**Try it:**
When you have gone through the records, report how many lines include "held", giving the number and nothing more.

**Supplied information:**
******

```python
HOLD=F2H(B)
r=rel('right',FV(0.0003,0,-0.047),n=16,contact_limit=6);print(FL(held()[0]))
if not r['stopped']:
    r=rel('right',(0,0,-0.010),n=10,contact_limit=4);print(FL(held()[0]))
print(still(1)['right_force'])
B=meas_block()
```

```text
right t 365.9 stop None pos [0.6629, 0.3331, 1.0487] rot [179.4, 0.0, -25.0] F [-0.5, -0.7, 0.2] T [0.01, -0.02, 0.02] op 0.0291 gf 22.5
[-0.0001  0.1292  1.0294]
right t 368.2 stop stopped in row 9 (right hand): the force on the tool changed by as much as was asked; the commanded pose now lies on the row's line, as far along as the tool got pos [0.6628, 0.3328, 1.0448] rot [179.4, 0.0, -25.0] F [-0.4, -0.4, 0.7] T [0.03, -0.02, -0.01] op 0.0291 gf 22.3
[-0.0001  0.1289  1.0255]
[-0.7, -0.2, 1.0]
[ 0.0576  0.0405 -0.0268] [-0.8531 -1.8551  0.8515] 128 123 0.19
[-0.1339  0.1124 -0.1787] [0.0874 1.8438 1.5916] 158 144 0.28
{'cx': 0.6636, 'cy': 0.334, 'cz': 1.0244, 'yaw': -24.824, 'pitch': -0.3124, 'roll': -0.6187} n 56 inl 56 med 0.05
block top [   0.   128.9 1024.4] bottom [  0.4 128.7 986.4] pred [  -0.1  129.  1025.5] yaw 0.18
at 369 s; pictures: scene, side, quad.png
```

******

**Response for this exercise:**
2